Разумеется, многие могли бы назвать подобный подход всё так же субъективным. Но речь в данном случае и не шла о некой непреложной истине в последней инстанции. Конкретно взятый автор подходил ко всем вопросам со свойственным ему систематизмом, отличаясь от подавляющей массы авторов ещё и тем, что не писал абы как придётся, но вывел, пусть и не бесспорную, но чёткую и законченную творческую систему, претворяя в жизнь её максимы.

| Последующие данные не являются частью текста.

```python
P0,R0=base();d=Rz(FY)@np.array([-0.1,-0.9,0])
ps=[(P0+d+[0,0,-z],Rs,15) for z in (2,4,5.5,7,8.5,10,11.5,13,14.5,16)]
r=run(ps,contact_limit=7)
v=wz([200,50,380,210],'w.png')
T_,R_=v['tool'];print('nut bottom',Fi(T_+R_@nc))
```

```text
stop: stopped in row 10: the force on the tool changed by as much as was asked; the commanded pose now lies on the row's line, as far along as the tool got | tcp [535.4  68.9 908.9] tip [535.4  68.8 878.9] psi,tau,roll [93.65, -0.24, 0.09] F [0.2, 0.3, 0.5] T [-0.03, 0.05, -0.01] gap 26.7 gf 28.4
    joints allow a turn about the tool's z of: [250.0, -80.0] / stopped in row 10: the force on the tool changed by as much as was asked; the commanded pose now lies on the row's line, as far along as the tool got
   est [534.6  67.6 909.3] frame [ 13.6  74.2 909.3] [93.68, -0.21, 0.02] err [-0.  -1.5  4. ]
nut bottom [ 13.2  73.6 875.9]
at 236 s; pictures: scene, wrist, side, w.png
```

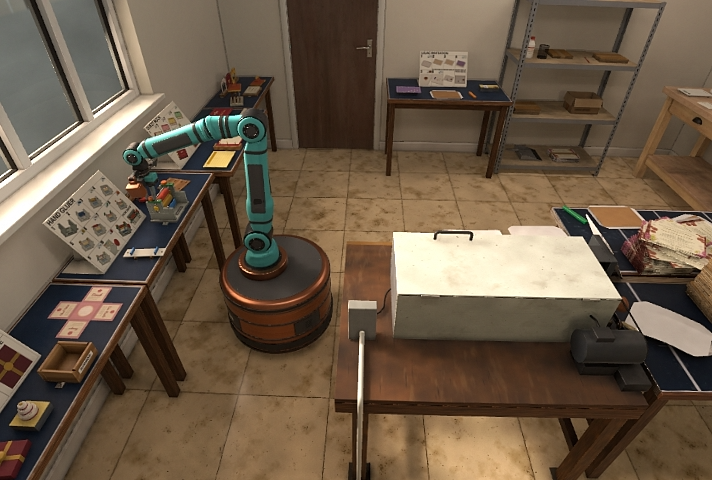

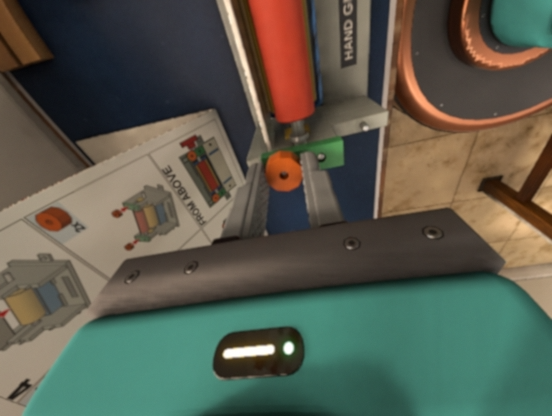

Во-первых, он решительно отвергал само понятие жанра и не пытался определить принадлежность своих произведений к тому или иному направлению. В его понимании, это был частный пример прокрустова ложа, к которому авторы прибегали в силу своей творческой лени, критики - из удобства навешивания ярлыков, а читатели - в силу насильственно привитой шаблонности мышления. Любой писатель, намеренно желающий творить в каком-то жанре, по сути ориентировался на некий шаблонный комплекс стереотипов и ожиданий читательских масс от литературы подобного рода, подчас принимаемых ими за непреложный канон. В то же самое время писатель, не ставящий перед собой подобной цели и задачи, просто описывал то, что счёл достойным своего времени и внимания, не испытывая необходимости втискивать свой труд в некие условные рамки. Это был принцип отсутствия жанровости. И хотя определение произведения как жанрового или нежанрового само по себе ни в коей мере не являлось оценочным, часто можно было увидеть, как несведущий критик берётся рассуждать о том, что автор «вышел за рамки жанра», когда, на самом деле, он в них и не находился.

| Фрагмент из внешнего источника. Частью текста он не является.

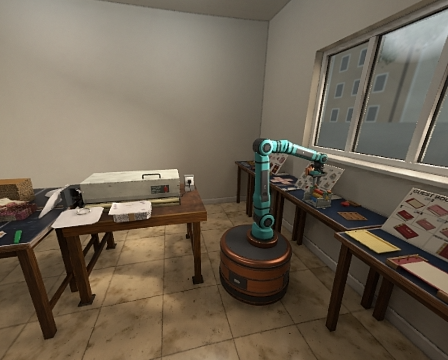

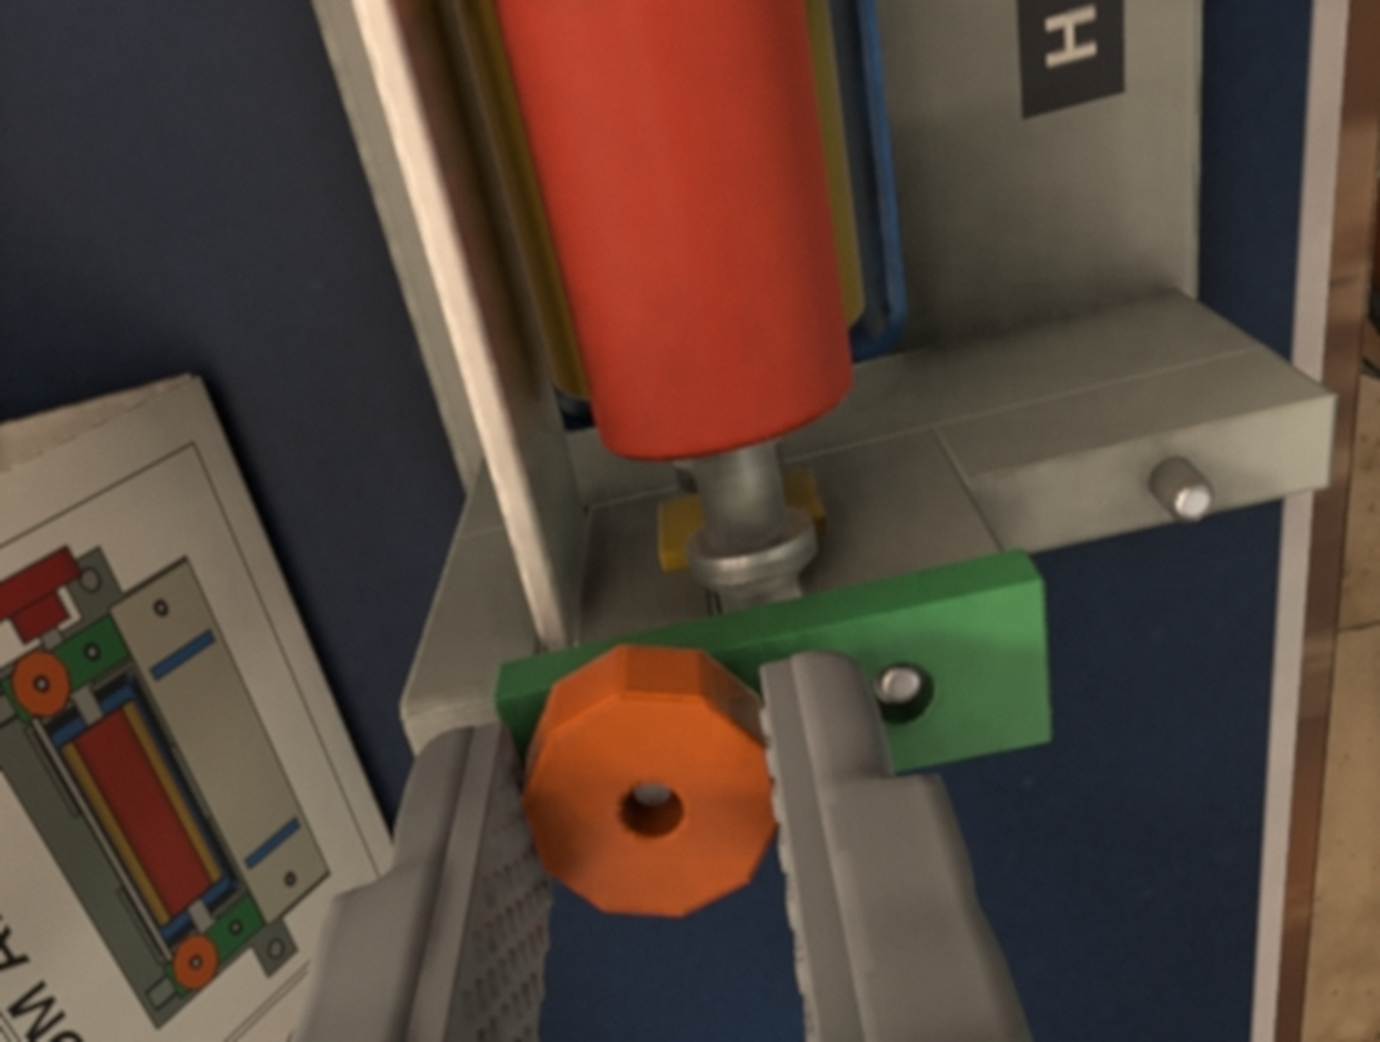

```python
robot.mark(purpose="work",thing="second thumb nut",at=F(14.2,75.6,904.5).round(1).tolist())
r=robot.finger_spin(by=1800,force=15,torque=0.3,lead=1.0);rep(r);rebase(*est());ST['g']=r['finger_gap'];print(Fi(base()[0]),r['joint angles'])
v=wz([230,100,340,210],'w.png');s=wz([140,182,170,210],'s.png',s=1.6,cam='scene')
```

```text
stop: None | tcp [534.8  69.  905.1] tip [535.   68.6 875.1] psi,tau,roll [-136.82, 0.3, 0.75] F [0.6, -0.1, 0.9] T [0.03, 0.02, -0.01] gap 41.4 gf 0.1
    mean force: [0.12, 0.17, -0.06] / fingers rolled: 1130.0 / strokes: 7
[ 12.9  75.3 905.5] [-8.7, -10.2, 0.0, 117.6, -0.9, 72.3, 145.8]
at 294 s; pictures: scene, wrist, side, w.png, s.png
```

Во-вторых, придерживаясь принципа единства восприятия, он в большей степени старался писать произведения небольшого объёма - стихи, рассказы и повести, которые было возможно осилить в один присест, не делая перерывов и не дробя восприятие фрагментарно, как при чтении большого романа. Впрочем, во всём была важна мера, ведь в противном случае подобный подход мог вылиться в голый эпиграмматизм и сборники афоризмов. Тем не менее, рекомендательный принцип не являлся непреложным каноном, и в творчестве нашего героя изредка встречались и крупные произведения.
В-третьих, в ответ почти на каждый вопрос о том, почему он взялся писать рассказ, стих или повесть на ту или иную странную и сложную тему, он со спокойной душой мог ответить: «Просто потому, что так захотел». И в этом был весь он: творческий человек, который продолжал бы писать даже в том случае, окажись он один на необитаемом острове посредине Тихого Океана, без возможности донести свои опусы хотя бы до единой живой души. Желание писать, заложенное в автора свыше, являлось основным и самодостаточным двигателем творческого процесса - всевозможные цели и задачи, которые могли стоять или не стоять параллельно с этим, были, как правило, чем-то вторичным. Исключая, пожалуй, некоторые произведения, акцентированные на вопросах религиозной тематики, имевшие в своей основе вполне конкретные цели для достижения, большинство его произведений было ориентировано скорее на процесс, чем на результат, не содержа в себе задачи что-либо донести или утвердить. Что вовсе не делало их пустыми, безыдейными или бессодержательными - просто, например, во главе угла его поэзии, вне зависимости от того, какие вопросы и образы она поднимала, стояла любовь к поэзии как таковая, а образы и вопросы возникали уже в процессе, как нечто естественное. Казалось, они просто сами хотели написаться, и делали то, что считали необходимым, формально позволяя писателю держать поводья.